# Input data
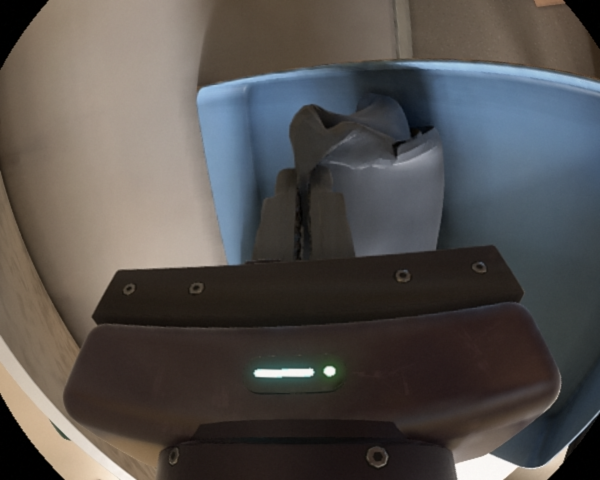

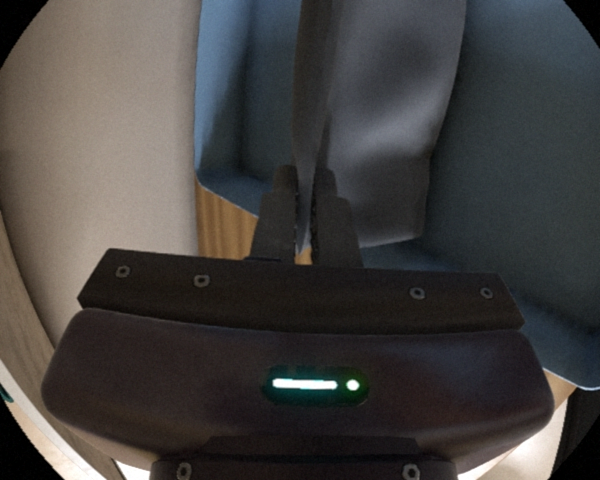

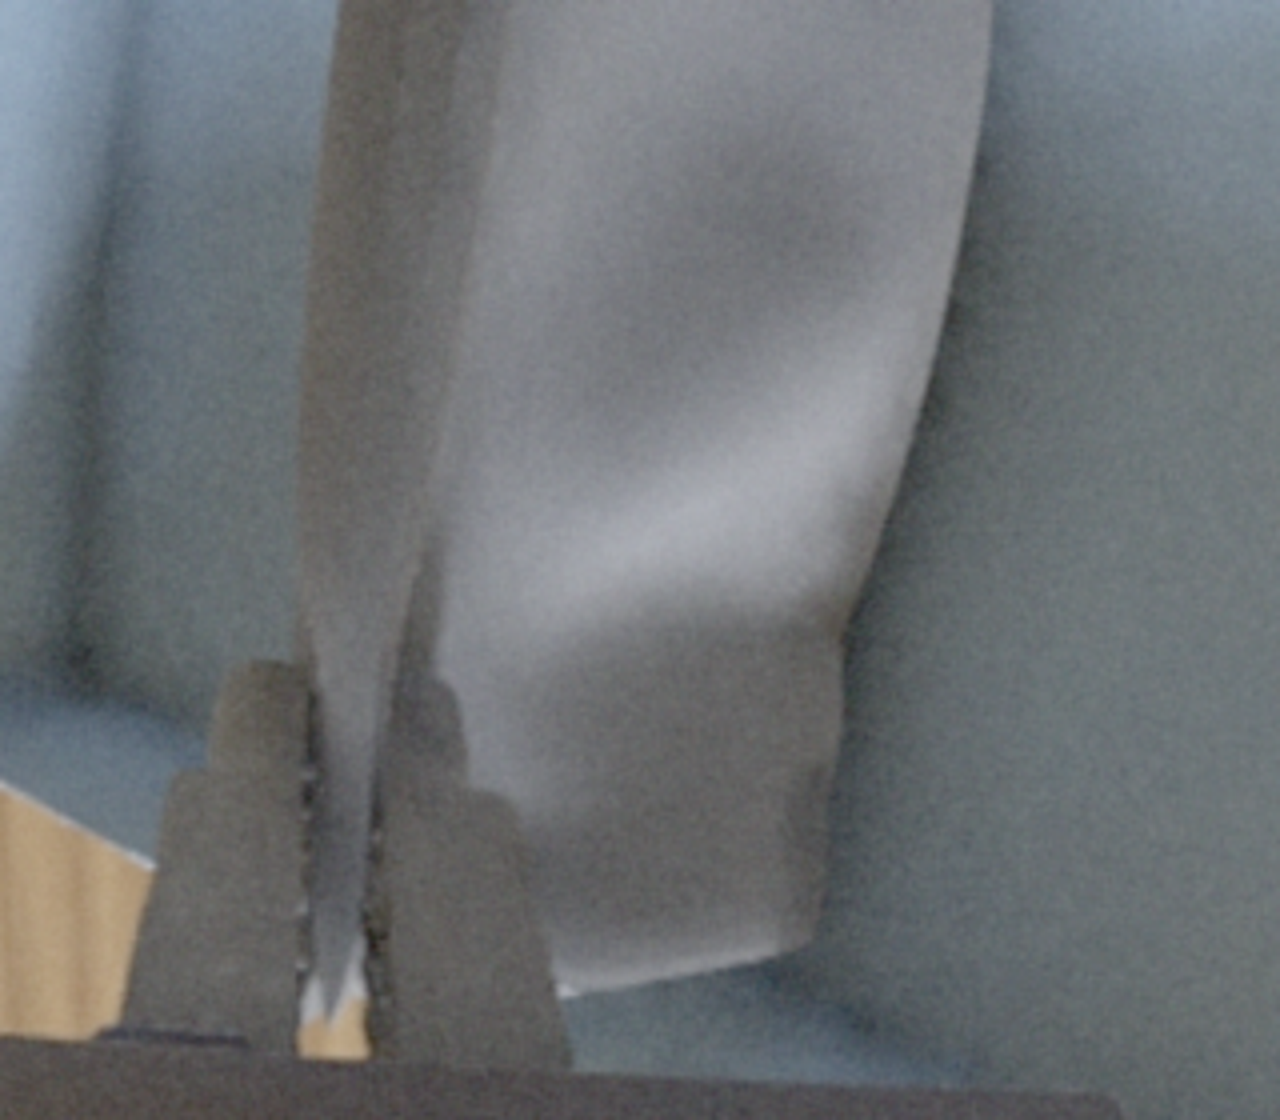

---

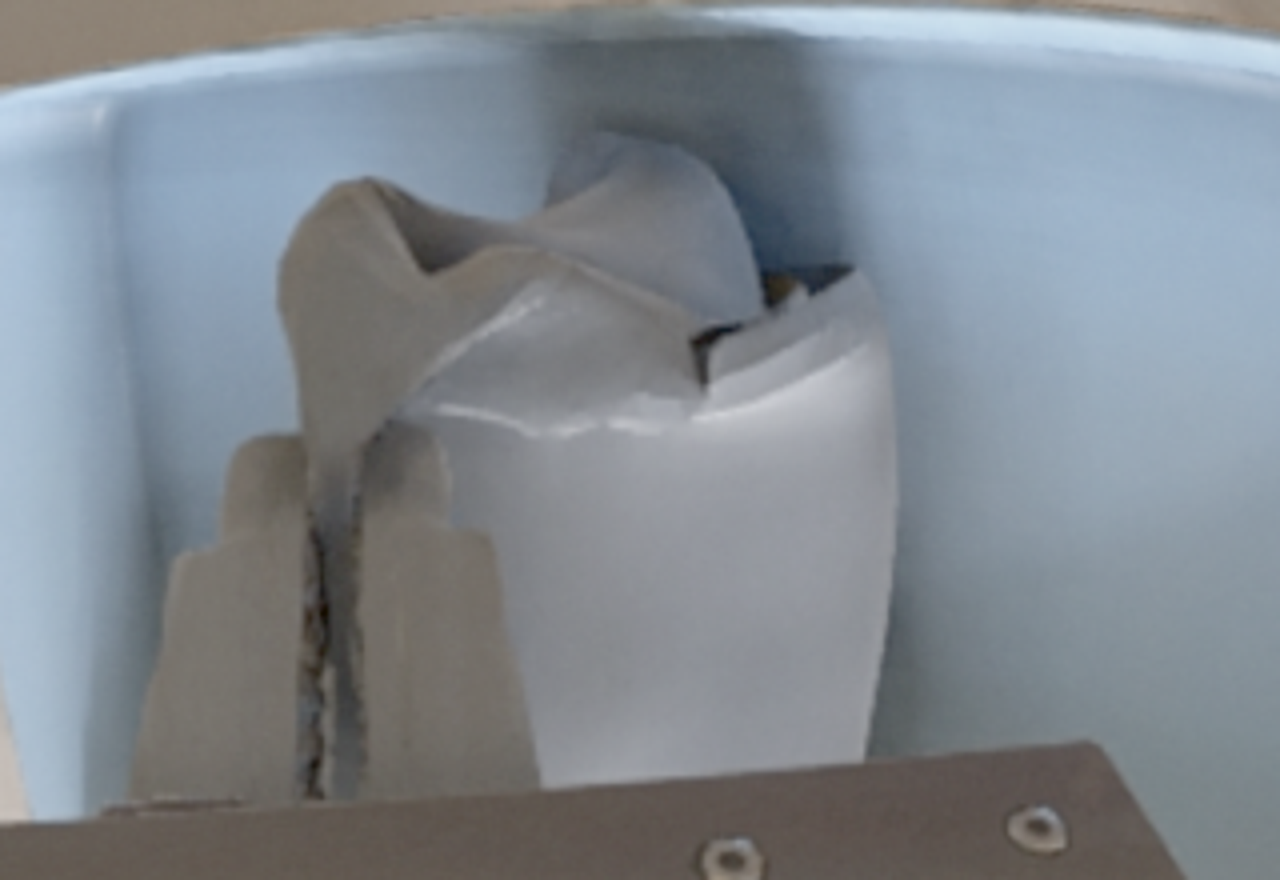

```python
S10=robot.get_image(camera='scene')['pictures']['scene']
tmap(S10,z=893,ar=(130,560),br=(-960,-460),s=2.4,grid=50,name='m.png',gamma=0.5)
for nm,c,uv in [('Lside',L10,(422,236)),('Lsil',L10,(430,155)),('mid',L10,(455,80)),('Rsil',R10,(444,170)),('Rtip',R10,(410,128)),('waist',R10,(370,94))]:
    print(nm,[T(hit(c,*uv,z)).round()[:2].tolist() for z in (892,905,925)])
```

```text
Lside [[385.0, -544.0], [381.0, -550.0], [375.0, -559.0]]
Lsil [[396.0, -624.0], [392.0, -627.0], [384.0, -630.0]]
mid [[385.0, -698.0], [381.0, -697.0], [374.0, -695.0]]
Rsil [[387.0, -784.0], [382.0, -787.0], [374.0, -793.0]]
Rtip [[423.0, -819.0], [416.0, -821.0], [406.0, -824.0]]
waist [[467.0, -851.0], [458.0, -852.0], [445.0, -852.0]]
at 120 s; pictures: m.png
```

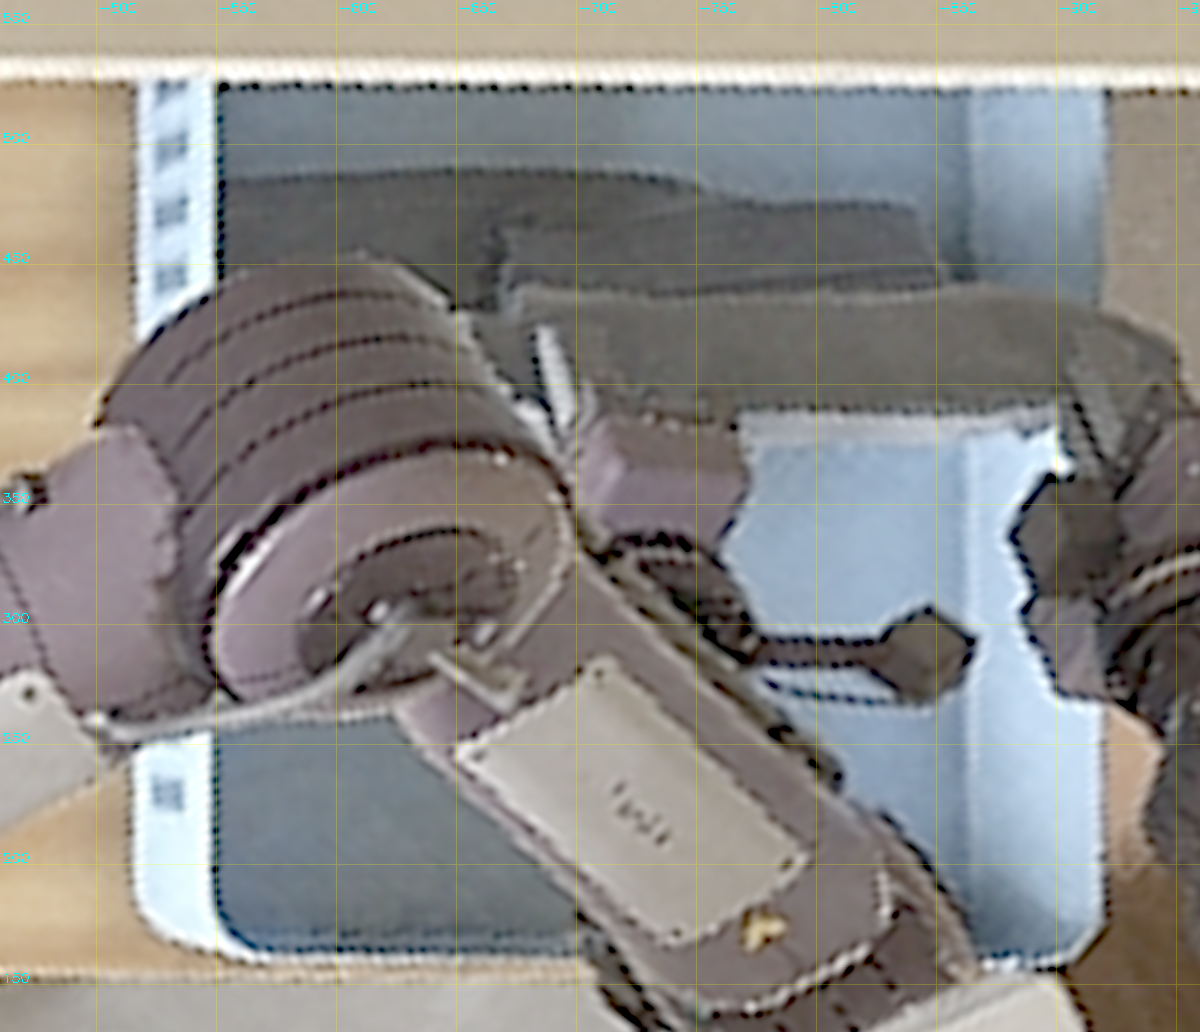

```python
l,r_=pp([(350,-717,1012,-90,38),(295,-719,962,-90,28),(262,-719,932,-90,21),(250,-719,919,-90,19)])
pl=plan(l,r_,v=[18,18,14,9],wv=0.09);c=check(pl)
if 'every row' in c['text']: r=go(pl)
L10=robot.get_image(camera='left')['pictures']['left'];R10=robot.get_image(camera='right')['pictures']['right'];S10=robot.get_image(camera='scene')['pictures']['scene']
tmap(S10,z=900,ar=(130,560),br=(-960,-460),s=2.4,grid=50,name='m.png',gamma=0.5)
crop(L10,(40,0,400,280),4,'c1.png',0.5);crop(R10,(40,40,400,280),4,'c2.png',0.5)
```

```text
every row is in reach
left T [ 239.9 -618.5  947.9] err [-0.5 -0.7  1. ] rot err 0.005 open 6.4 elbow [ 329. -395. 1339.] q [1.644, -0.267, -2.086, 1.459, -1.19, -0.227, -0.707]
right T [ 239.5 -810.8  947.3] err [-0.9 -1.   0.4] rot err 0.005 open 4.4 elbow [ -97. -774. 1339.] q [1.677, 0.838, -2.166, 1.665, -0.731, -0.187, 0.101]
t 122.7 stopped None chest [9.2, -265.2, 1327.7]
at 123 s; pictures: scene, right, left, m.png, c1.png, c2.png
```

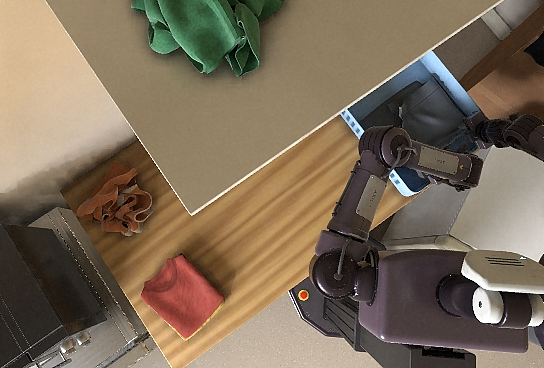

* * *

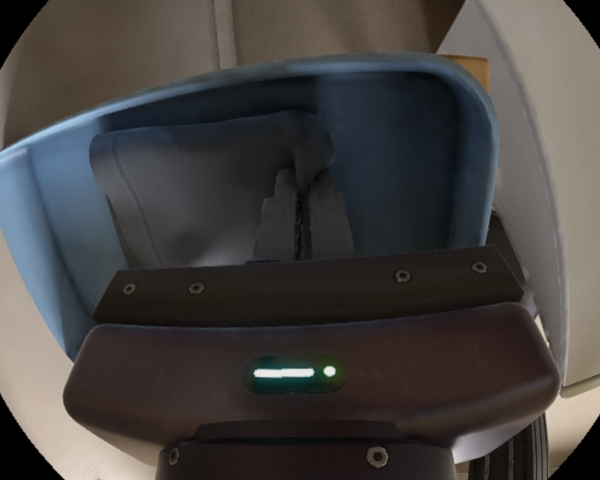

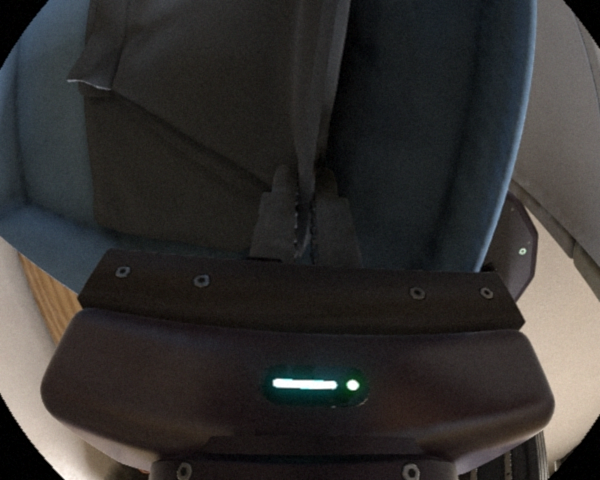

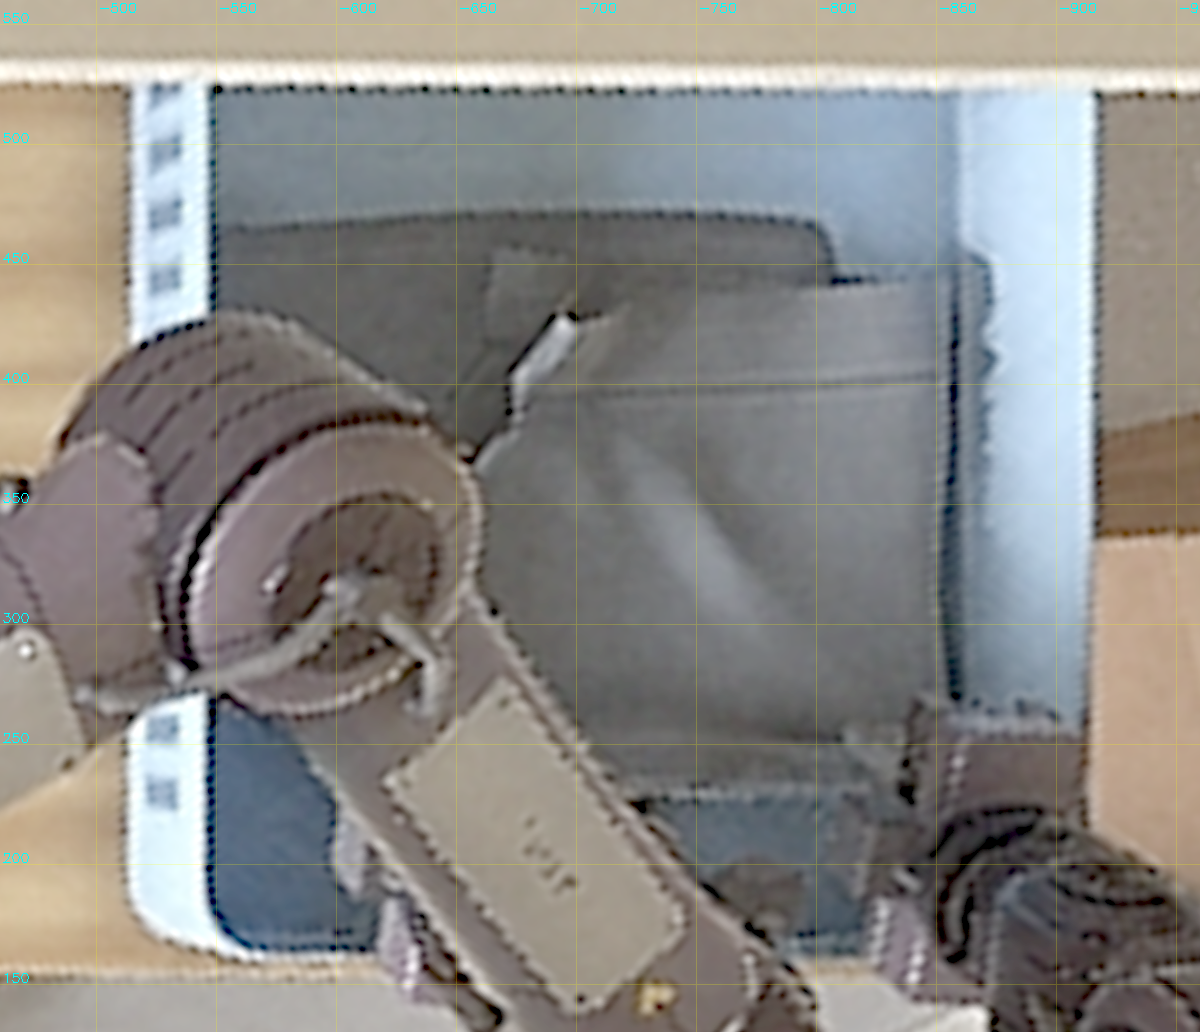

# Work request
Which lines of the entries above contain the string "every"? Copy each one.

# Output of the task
if 'every row' in c['text']: r=go(pl)
every row is in reach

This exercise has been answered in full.